Двадцатого мая 1891 года после двенадцати дней жестоких мучений на борту «Амазонки» Рембо высадился в Марселе и сразу же был доставлен в больницу Непорочного Зачатия, которую называли также больницей Зачатия и Материнства. Построенная в 1852–1857 годах, а в 1876–1879 годах значительно расширенная, она располагалась на улице Святого Петра, недалеко от тюрьмы, монастырской богадельни и психиатрической лечебницы. Больница имела восемь корпусов, каждый на сто коек. Рембо, у которого были деньги, скряжничать не стал и оплатил отдельную палату, по десять франков вдень.
Врачи, ассистенты доктора Антуана Трастуля, один сорокалетний практикант, санитары и сёстры были поражены. Им никогда не доводилось видеть столь чудовищно распухшего органа. Правое колено Рембо было похоже на огромную тыкву. Опухоль увеличивалась и становилась угрозой для жизни, если в кратчайший срок не ампутировать ногу.
Рембо, как всегда в несчастье, обратился к семье, своей дорогой маме и дорогой сестрёнке Изабель. Он умолял их приехать. Ведь речь шла о его жизни или смерти. Скорее — о смерти, в чём он был совершенно уверен и прямо сказал об этом в письме, отправленном матери. Он сообщал ей, что «превратился в скелет»{140} и что ампутация правой ноги неизбежна. Он также вполне сознавал, что ему надо, не мешкая, урегулировать свои дела, включая обналичение в парижской Национальной учётной кассе векселя на 36 800 франков.
Госпожа Рембо прибыла в Марсель 25 мая и увидела сына впервые за последние десять лет.
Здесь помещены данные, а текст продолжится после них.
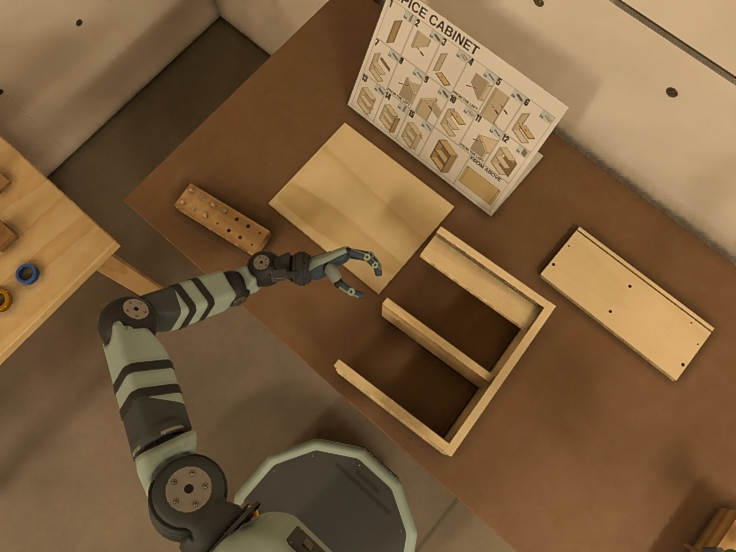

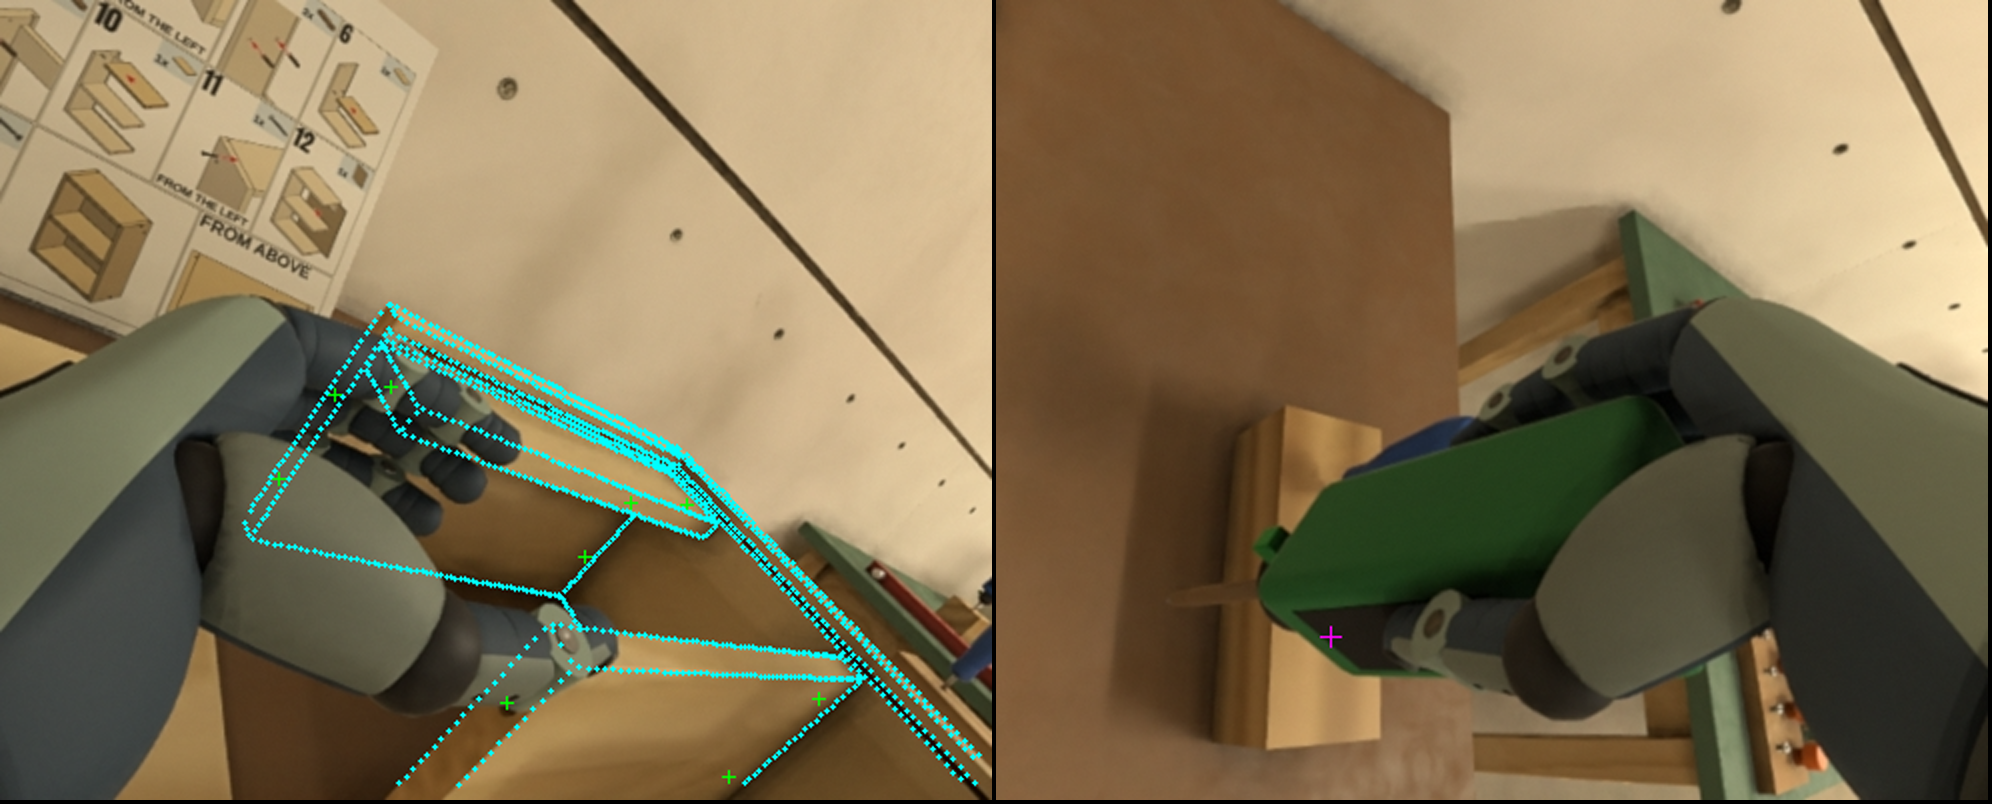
Она заметно постарела, но все испытания, которые ей довелось в жизни перенести, не смягчили её характера. Она осталась той же, какой была всегда: твёрдой, уверенной в себе, непреклонной и неуступчивой.
Несмотря на критическое состояние больного, операцию сделали только 27 мая. Проводил её доктор Анри Никола. Ногу ампутировали очень высоко, почти на уровне паха. Выбрав такое решение, хирурги пошли на риск, по-видимому, оправданный, поскольку рана после операции довольно быстро затягивалась. В последующие дни казалось, что к Артюру понемногу возвращаются силы. Обнадёженная этим, мать решила вернуться в Арденны, так как, по её словам, на ферме в Роше без неё обойтись не могли.
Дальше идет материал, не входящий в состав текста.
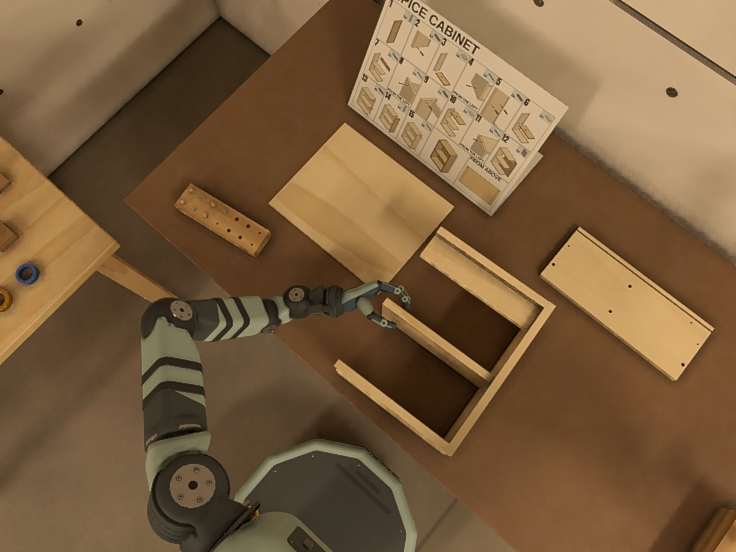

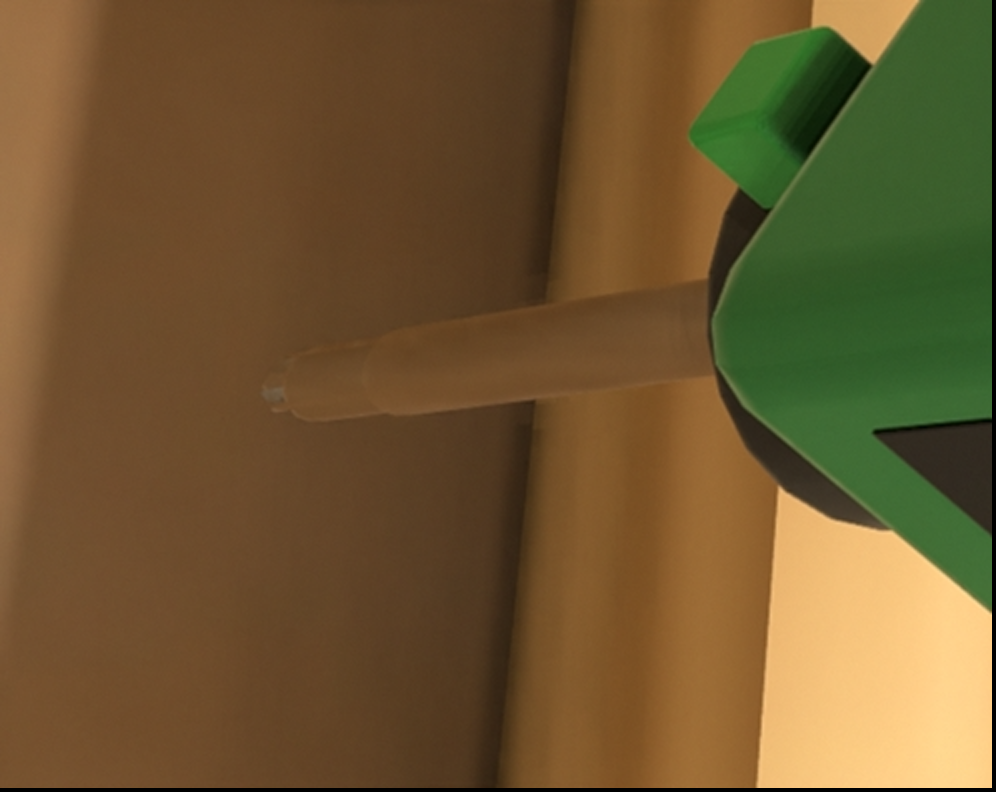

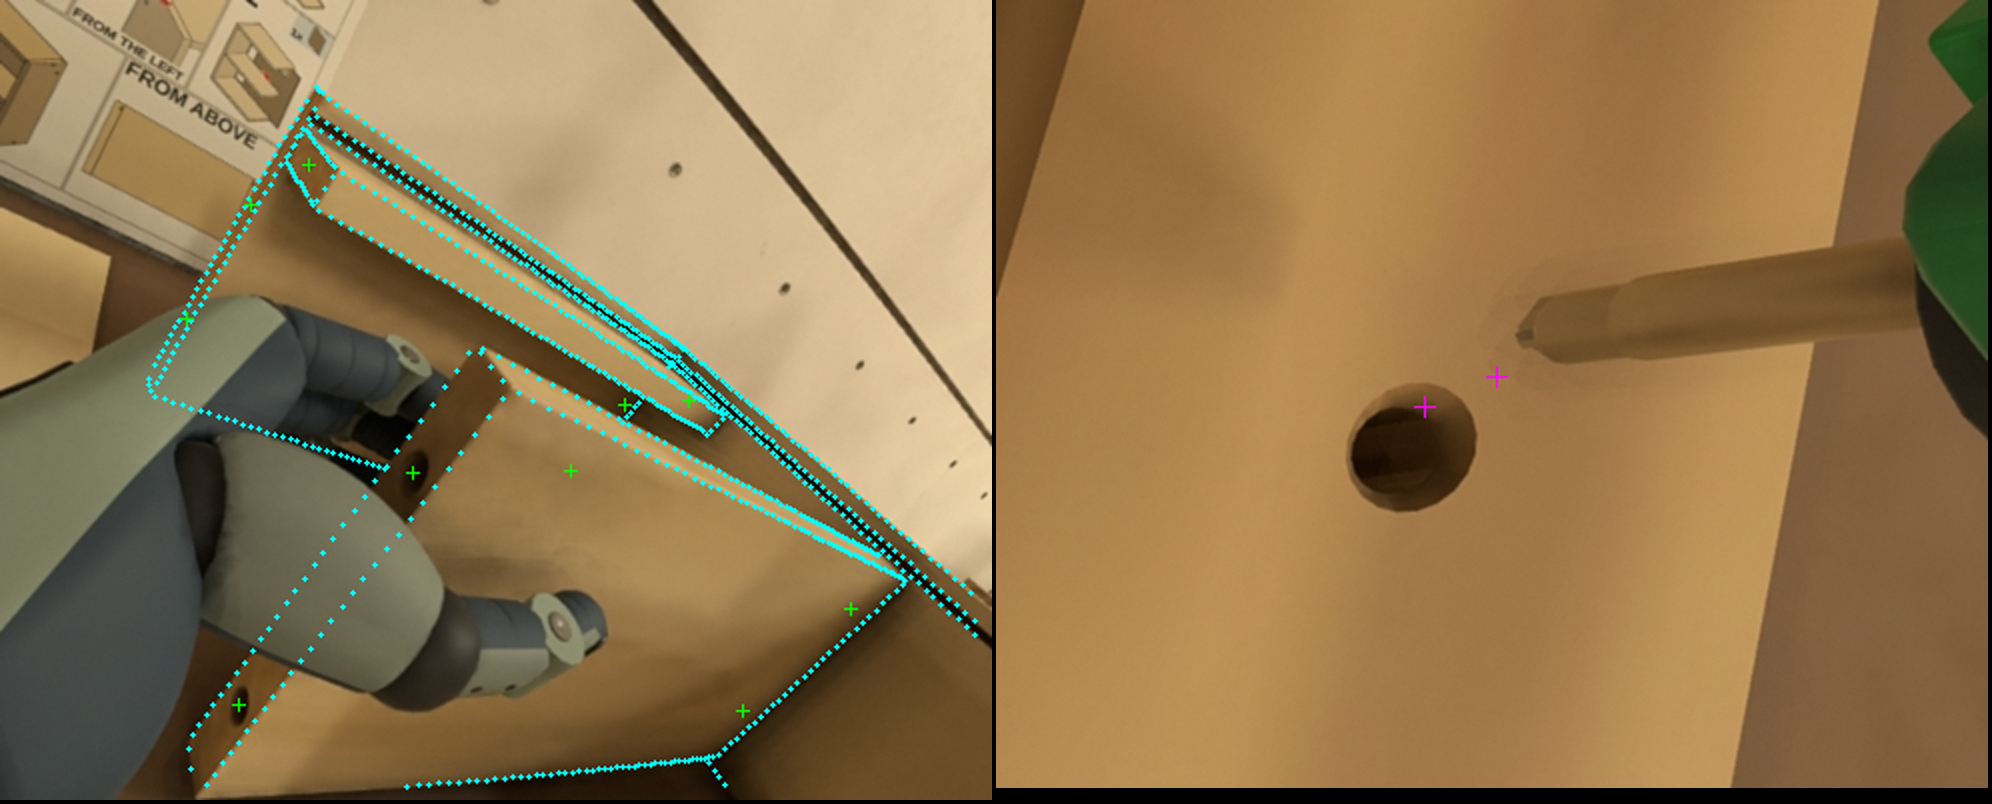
Когда состояние Рембо несколько улучшилось, у него появилась надежда. Он написал Маконнену и Тиану, сообщив им, что пошёл на поправку и намерен вернуться в Харар как только выздоровеет. Тиан в ответном письме поспешил отговорить его от такого намерения: в июне кофе и шкуры на местном рынке сильно поднялись в цене, что не сулило никакой прибыли от экспорта их в Европу, да и политическая обстановка в Абиссинии оставалась крайне неблагоприятной для ведения дел. Если у Рембо есть свободный капитал, то целесообразнее инвестировать его во Франции. И почему бы не доверить это дело членам семьи?
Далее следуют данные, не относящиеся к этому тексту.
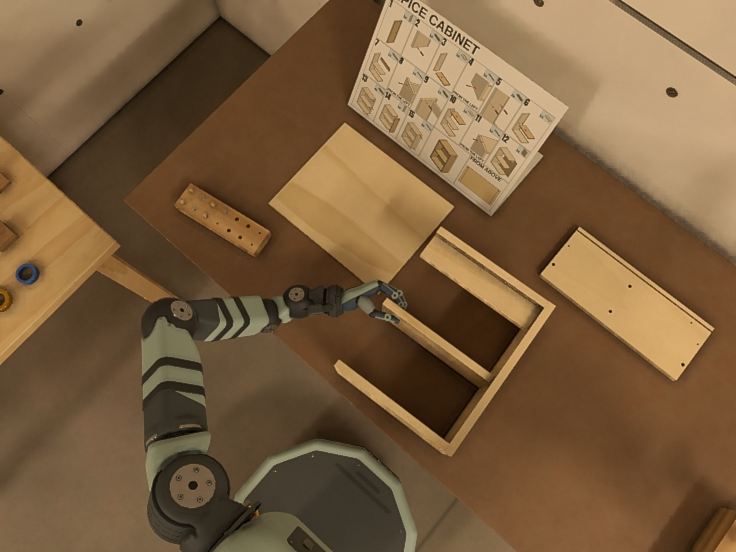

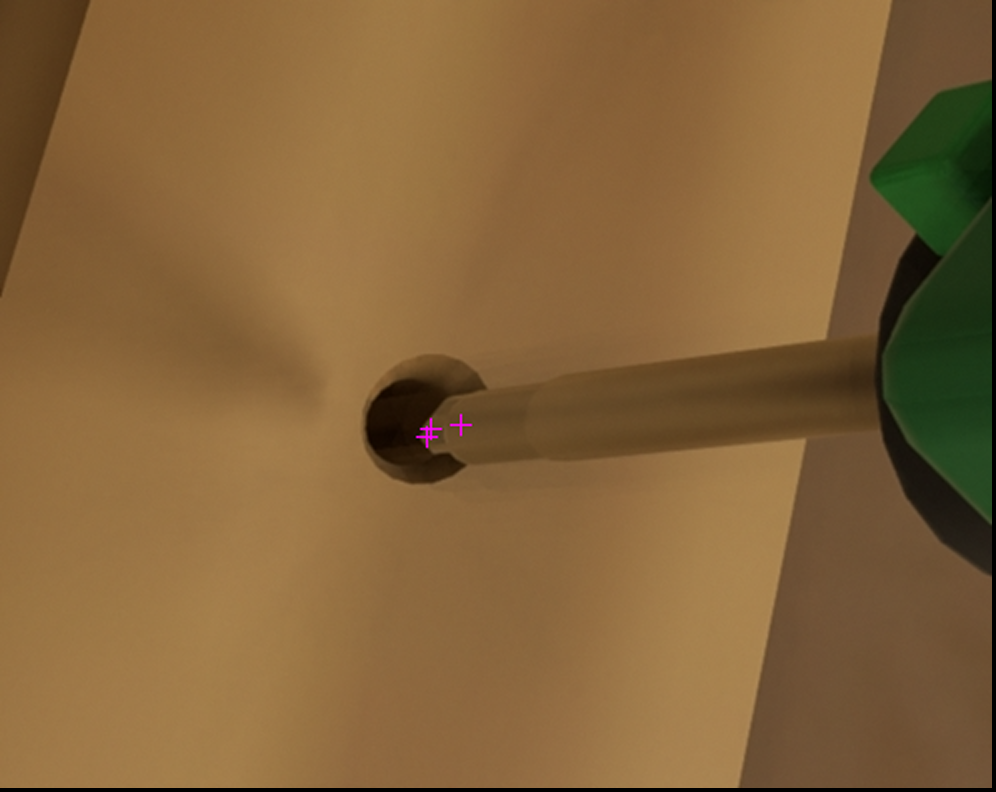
Рембо кое-что сказал об этом сестре, с которой, будучи прикованным к больничной койке, переписывался всё чаще и которой поверял свои мысли. Он с нетерпением ждал от Изабель каждого письма. Притом что даже не мог себе представить, как она сейчас выглядит. Ведь он видел ее последний раз десять лет назад, ещё юной, робкой и застенчивой девушкой, совсем не похожей на теперешнюю тридцатилетнюю и всё ещё незамужнюю особу с малопривлекательным лицом. Впрочем, то, как она выглядит, для него не имело никакого значения! Ему было так необходимо поддерживать общение с кем-нибудь, не имея при этом ни задней мысли, ни расчёта, и читать обращённые к нему слова утешения!
В конце июня Изабель имела неосторожность сообщить ему, что жандармерия завела на него дело в связи с тем, что он так и не исполнил свою воинскую повинность, и его теперь разыскивают как не подчинившегося закону.
Эта новость Рембо ошеломила. Разве в 1874 году он не получил освобождение от военной службы? Его стал преследовать призрак тюремного заключения. Он испугался, что за ним придут в больницу, что военные власти не разберутся с его случаем и не признают его освобождение действительным. Он знал, что его инвалидность для военного ведомства ничего не значит, что им плевать на то, здоров человек или он калека. Да будь он хоть на пороге смерти — им всё равно. Что за невезение! Какая несправедливость! Какая тоска!
Никогда в жизни ему не было так тоскливо.
То была настоящая смертная тоска.
Отныне он обречён со своей одной ногой ковылять на костылях.
Одноногий!
Какое беспросветное, жалкое существование теперь его ожидает!
Разве для этого он появился на свет? Разве для этого живёт? Какой толк от калеки? К середине июля после многочисленных неудачных попыток он смог подняться и пройти какое-то расстояние, опираясь на костыли. Он попробовал также передвигаться с протезом.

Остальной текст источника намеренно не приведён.